1In the presence of God and of Christ Jesus, who is to judge the living and the dead, and in view of his appearing and his kingdom, I solemnly urge you: 2 proclaim the message; be persistent whether the time is favorable or unfavorable; convince, rebuke, and encourage with the utmost patience in teaching. 3 For the time is coming when people will not put up with sound teaching, but, having their ears tickled, they will accumulate for themselves teachers to suit their own desires 4 and will turn away from listening to the truth and wander away to myths. 5 As for you, be sober in everything, endure suffering, do the work of an evangelist, carry out your ministry fully.

2 Timothy 4:1-5 (NRSV)

STORY

Johnny Cash, having once himself been in prison, made it his mission that throughout his career he would sing in penitentiaries, hoping his life story and the words of his songs would reconcile others to the good life. On New Year’s Day he performed in San Quentin Penitentiary, and there was an inmate in the audience who heard his message and took it to heart. The early years of this inmate were spent living in a house that his father fashioned from an abandoned refrigerated railroad car. When he was nine-years-old his father died, throwing his child into a world of chaos. Two years later the boy hopped his first railroad car and began a life of crime. In 1958 he was sentenced to San Quentin for burglary. This inmate dabbled in singing and playing the guitar prior to prison, but after hearing Johnny Cash, the year was 1959 or 1960, we don’t know which, he vowed to make music his life’s ambition. Upon his release from prison, he pursued his dream and became one of the greatest Country-Western singers of all time, with 38 number one country hits. That inmate’s name was Merle Haggard.

DEVOTION

When Paul wrote his letter to Timothy he was imprisoned in Rome, most significantly for the disruption he caused in Jerusalem. Paul had already gone to trial once, and his second trial was soon to convene. Paul made no pretense that the verdict of his second trial would be capital punishment. Paul, having been a faithful servant of Jesus the Christ, willingly accepted his approaching execution, which would be beheading by a sword. Historians record Paul’s execution on June 29, 67. Paul, who was a few years younger than Jesus, died at the age of 63. Paul, on his missionary journeys, travelled over 10,000 miles.

Paul is writing the last letter of his missionary service to his beloved Timothy. Their relationship is so intimate that Paul often referred to Timothy as his “son.”

Timothy’s father was Greek and his mother was Jewish. Paul, on one of his missionary journeys, met Timothy in his home town of Lystra. As a result of Paul’s testimony, Timothy became one of the apostle’s earliest Gentile converts. In the succeeding years, Timothy became a constant companion of Paul. The scriptures indicate that Paul actually made Timothy his successor, who would oversee the churches that Paul established after his execution in Rome.

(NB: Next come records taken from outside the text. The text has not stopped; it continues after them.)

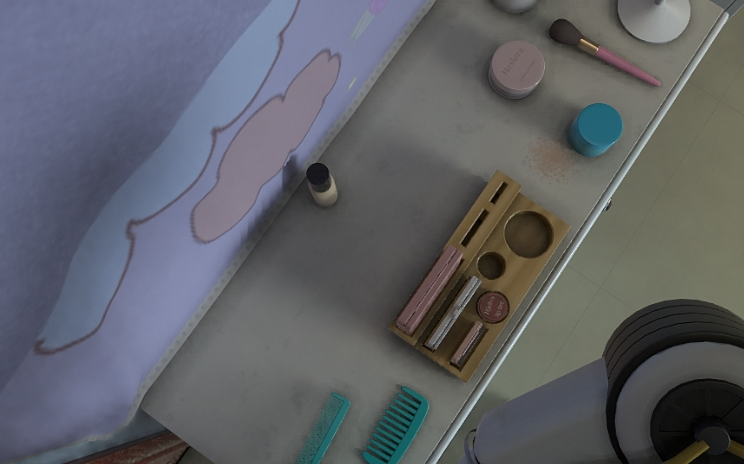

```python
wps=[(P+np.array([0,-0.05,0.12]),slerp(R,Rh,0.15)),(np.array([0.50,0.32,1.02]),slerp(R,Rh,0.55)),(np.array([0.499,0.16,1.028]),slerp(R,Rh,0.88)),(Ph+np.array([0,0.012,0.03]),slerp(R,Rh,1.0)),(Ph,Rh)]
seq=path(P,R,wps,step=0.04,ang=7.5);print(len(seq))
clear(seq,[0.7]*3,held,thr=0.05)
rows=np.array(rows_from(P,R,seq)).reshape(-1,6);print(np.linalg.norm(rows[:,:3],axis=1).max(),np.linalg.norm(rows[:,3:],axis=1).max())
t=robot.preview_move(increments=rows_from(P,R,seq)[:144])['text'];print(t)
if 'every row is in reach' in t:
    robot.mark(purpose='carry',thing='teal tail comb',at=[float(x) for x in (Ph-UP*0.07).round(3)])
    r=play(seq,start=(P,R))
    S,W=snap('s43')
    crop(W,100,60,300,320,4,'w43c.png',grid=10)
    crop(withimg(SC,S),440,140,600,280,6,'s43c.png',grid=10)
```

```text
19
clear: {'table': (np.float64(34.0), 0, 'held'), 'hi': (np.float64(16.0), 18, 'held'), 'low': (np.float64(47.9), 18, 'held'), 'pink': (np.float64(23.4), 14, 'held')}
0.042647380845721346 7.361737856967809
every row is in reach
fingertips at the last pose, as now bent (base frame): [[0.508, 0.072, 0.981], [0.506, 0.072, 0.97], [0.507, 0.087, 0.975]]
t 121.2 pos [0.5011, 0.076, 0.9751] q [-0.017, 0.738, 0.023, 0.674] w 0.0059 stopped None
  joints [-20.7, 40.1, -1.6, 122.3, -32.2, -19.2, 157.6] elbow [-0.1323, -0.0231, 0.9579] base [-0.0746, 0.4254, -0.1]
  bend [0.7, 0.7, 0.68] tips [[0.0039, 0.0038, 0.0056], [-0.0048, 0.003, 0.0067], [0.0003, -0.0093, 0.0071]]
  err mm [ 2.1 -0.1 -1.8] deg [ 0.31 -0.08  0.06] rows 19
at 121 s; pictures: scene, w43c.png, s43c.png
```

In a letter that is absent of doctrine, as a father would speak to a son, Paul encourages Timothy to continue the ministry that they established in partnership. Paul offered Timothy a lot of advice in his two letters from prison, one of which focused on witnessing. The advice that Paul gave to Timothy is advice that we all must heed, “proclaim the message; be persistent whether the time is favorable or unfavorable; convince, rebuke, and encourage with the utmost patience in teaching.”

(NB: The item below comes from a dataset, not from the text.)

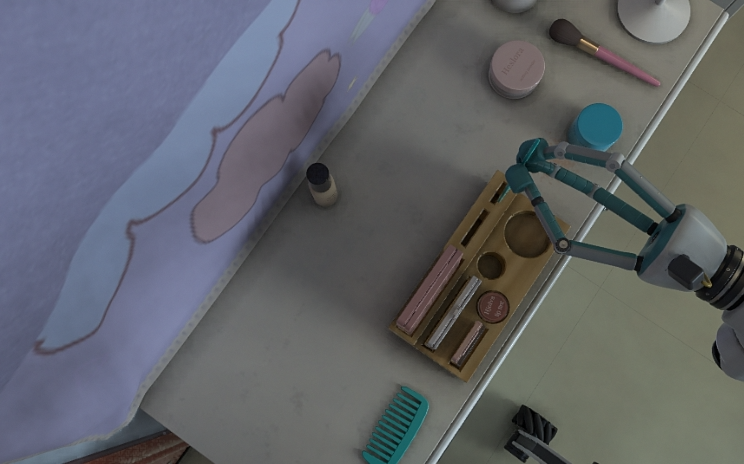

Johnny Cash, standing on the stage in San Quentin Petitionary, didn’t know if the time to preach was favorable or unfavorable, but preach he did. With that witness, one unknown convict, Merle Haggard, became a Country-Western and gospel singer.

Haggard sang many traditional hymns, and many that were not generally known to the public. One of which is Life’s Railway To Heaven. This hymn was written in 1890 by a Baptist minister in Georgia. The lyrics are a reflection of Merle Haggard’s life journey. The hymn compares our lives to riding on railroad tracks. These tracks, like our lives, have many twists and turns. Though as Christians we ride these rails secure in knowing that our lives are guided by a brave engineer – our Lord and Savior Jesus the Christ.

The first stanza reads:

Life is like a mountain railroad,
With an engineer that’s brave;
We must make the run successful
From the cradle to the grave;
Watch the curves, the fills, the tunnels,
Never falter, never quail;
Keep your hand upon the throttle,
And your eye upon the rail.

The refrain gives all passengers on the train of life security as it reads:

Blessed Savior, Thou wilt guide us,
Till we reach the blissful shore,
Where the angels wait to join us
In Thy praise forevermore.

In the shadow of the Apostle Paul, Johnny Cash, with his witness at San Quentin Penitentiary, and Merle Haggard, with his gospel hymns, became representatives of Timothy as they stood on stage. Let us be certain that our spiritual testimony, as followers of the teachings and life of the Apostle Paul, bestows upon us the recognition that we are the Timothy’s of the church today.